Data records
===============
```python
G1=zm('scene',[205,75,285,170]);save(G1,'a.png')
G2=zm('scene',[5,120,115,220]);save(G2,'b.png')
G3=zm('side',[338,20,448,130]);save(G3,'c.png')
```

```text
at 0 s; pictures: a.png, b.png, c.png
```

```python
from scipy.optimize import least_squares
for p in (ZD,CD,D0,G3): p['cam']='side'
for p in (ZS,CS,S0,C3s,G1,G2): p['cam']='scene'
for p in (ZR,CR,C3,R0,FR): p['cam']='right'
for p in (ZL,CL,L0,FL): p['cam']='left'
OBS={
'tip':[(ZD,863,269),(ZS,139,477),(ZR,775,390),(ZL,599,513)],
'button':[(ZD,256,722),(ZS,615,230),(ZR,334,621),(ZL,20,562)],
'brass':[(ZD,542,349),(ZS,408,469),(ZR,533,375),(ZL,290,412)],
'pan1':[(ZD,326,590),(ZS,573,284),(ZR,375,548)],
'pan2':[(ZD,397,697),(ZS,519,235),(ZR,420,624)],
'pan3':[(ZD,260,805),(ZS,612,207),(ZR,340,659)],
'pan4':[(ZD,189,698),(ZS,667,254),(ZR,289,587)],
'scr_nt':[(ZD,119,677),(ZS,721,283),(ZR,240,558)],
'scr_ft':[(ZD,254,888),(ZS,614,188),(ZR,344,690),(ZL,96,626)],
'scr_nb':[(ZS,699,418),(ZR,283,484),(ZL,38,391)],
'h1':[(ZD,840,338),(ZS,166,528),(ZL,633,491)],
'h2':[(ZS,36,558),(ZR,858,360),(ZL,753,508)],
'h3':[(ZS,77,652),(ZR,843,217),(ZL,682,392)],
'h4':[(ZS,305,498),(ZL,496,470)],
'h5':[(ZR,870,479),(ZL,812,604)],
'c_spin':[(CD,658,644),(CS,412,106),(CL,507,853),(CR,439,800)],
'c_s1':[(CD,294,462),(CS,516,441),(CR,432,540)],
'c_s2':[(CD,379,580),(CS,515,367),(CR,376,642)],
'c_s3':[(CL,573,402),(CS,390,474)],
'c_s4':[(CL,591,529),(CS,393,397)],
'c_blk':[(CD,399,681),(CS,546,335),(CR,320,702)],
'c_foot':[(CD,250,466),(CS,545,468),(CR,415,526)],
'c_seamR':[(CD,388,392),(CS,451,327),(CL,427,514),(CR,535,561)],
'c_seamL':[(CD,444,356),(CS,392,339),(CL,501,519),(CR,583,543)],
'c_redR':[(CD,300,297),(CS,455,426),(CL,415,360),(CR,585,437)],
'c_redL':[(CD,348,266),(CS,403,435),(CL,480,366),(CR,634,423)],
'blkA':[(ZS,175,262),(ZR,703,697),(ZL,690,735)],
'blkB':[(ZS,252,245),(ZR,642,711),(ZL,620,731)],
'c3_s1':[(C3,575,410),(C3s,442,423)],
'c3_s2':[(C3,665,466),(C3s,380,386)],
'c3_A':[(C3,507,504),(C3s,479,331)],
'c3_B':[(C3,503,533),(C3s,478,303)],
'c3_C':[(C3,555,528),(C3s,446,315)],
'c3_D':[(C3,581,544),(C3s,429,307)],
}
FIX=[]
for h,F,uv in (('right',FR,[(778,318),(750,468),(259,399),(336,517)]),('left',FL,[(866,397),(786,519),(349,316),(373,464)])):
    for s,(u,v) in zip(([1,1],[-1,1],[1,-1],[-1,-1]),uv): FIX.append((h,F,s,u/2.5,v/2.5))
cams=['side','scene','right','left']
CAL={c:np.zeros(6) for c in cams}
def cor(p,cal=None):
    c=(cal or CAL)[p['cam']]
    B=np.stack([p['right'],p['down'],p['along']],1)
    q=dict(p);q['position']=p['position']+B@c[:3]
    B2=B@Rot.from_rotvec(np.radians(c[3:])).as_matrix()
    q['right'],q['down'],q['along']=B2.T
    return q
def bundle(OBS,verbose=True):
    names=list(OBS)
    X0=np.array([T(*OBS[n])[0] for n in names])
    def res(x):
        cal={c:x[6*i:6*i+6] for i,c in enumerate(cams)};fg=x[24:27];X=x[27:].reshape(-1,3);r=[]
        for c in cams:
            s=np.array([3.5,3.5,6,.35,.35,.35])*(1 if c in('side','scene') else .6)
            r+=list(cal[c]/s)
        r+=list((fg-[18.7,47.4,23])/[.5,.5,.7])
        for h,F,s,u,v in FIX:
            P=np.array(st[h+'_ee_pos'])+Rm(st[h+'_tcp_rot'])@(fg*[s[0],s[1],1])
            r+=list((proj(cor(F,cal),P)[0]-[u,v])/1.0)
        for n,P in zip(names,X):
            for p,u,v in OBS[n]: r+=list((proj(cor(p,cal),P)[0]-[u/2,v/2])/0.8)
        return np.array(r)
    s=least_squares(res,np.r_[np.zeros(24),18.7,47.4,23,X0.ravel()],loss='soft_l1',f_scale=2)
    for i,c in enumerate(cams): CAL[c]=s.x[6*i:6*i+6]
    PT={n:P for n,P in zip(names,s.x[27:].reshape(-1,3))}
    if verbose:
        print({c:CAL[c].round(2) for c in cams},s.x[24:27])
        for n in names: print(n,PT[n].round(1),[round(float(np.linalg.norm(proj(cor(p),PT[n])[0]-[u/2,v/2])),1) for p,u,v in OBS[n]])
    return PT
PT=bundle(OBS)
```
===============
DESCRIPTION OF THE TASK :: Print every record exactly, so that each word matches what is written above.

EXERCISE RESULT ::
```python
G1=zm('scene',[205,75,285,170]);save(G1,'a.png')
G2=zm('scene',[5,120,115,220]);save(G2,'b.png')
G3=zm('side',[338,20,448,130]);save(G3,'c.png')
```

```text
at 0 s; pictures: a.png, b.png, c.png
```

```python
from scipy.optimize import least_squares
for p in (ZD,CD,D0,G3): p['cam']='side'
for p in (ZS,CS,S0,C3s,G1,G2): p['cam']='scene'
for p in (ZR,CR,C3,R0,FR): p['cam']='right'
for p in (ZL,CL,L0,FL): p['cam']='left'
OBS={
'tip':[(ZD,863,269),(ZS,139,477),(ZR,775,390),(ZL,599,513)],
'button':[(ZD,256,722),(ZS,615,230),(ZR,334,621),(ZL,20,562)],
'brass':[(ZD,542,349),(ZS,408,469),(ZR,533,375),(ZL,290,412)],
'pan1':[(ZD,326,590),(ZS,573,284),(ZR,375,548)],
'pan2':[(ZD,397,697),(ZS,519,235),(ZR,420,624)],
'pan3':[(ZD,260,805),(ZS,612,207),(ZR,340,659)],
'pan4':[(ZD,189,698),(ZS,667,254),(ZR,289,587)],
'scr_nt':[(ZD,119,677),(ZS,721,283),(ZR,240,558)],
'scr_ft':[(ZD,254,888),(ZS,614,188),(ZR,344,690),(ZL,96,626)],
'scr_nb':[(ZS,699,418),(ZR,283,484),(ZL,38,391)],
'h1':[(ZD,840,338),(ZS,166,528),(ZL,633,491)],
'h2':[(ZS,36,558),(ZR,858,360),(ZL,753,508)],
'h3':[(ZS,77,652),(ZR,843,217),(ZL,682,392)],
'h4':[(ZS,305,498),(ZL,496,470)],
'h5':[(ZR,870,479),(ZL,812,604)],
'c_spin':[(CD,658,644),(CS,412,106),(CL,507,853),(CR,439,800)],
'c_s1':[(CD,294,462),(CS,516,441),(CR,432,540)],
'c_s2':[(CD,379,580),(CS,515,367),(CR,376,642)],
'c_s3':[(CL,573,402),(CS,390,474)],
'c_s4':[(CL,591,529),(CS,393,397)],
'c_blk':[(CD,399,681),(CS,546,335),(CR,320,702)],
'c_foot':[(CD,250,466),(CS,545,468),(CR,415,526)],
'c_seamR':[(CD,388,392),(CS,451,327),(CL,427,514),(CR,535,561)],
'c_seamL':[(CD,444,356),(CS,392,339),(CL,501,519),(CR,583,543)],
'c_redR':[(CD,300,297),(CS,455,426),(CL,415,360),(CR,585,437)],
'c_redL':[(CD,348,266),(CS,403,435),(CL,480,366),(CR,634,423)],
'blkA':[(ZS,175,262),(ZR,703,697),(ZL,690,735)],
'blkB':[(ZS,252,245),(ZR,642,711),(ZL,620,731)],
'c3_s1':[(C3,575,410),(C3s,442,423)],
'c3_s2':[(C3,665,466),(C3s,380,386)],
'c3_A':[(C3,507,504),(C3s,479,331)],
'c3_B':[(C3,503,533),(C3s,478,303)],
'c3_C':[(C3,555,528),(C3s,446,315)],
'c3_D':[(C3,581,544),(C3s,429,307)],
}
FIX=[]
for h,F,uv in (('right',FR,[(778,318),(750,468),(259,399),(336,517)]),('left',FL,[(866,397),(786,519),(349,316),(373,464)])):
    for s,(u,v) in zip(([1,1],[-1,1],[1,-1],[-1,-1]),uv): FIX.append((h,F,s,u/2.5,v/2.5))
cams=['side','scene','right','left']
CAL={c:np.zeros(6) for c in cams}
def cor(p,cal=None):
    c=(cal or CAL)[p['cam']]
    B=np.stack([p['right'],p['down'],p['along']],1)
    q=dict(p);q['position']=p['position']+B@c[:3]
    B2=B@Rot.from_rotvec(np.radians(c[3:])).as_matrix()
    q['right'],q['down'],q['along']=B2.T
    return q
def bundle(OBS,verbose=True):
    names=list(OBS)
    X0=np.array([T(*OBS[n])[0] for n in names])
    def res(x):
        cal={c:x[6*i:6*i+6] for i,c in enumerate(cams)};fg=x[24:27];X=x[27:].reshape(-1,3);r=[]
        for c in cams:
            s=np.array([3.5,3.5,6,.35,.35,.35])*(1 if c in('side','scene') else .6)
            r+=list(cal[c]/s)
        r+=list((fg-[18.7,47.4,23])/[.5,.5,.7])
        for h,F,s,u,v in FIX:
            P=np.array(st[h+'_ee_pos'])+Rm(st[h+'_tcp_rot'])@(fg*[s[0],s[1],1])
            r+=list((proj(cor(F,cal),P)[0]-[u,v])/1.0)
        for n,P in zip(names,X):
            for p,u,v in OBS[n]: r+=list((proj(cor(p,cal),P)[0]-[u/2,v/2])/0.8)
        return np.array(r)
    s=least_squares(res,np.r_[np.zeros(24),18.7,47.4,23,X0.ravel()],loss='soft_l1',f_scale=2)
    for i,c in enumerate(cams): CAL[c]=s.x[6*i:6*i+6]
    PT={n:P for n,P in zip(names,s.x[27:].reshape(-1,3))}
    if verbose:
        print({c:CAL[c].round(2) for c in cams},s.x[24:27])
        for n in names: print(n,PT[n].round(1),[round(float(np.linalg.norm(proj(cor(p),PT[n])[0]-[u/2,v/2])),1) for p,u,v in OBS[n]])
    return PT
PT=bundle(OBS)
```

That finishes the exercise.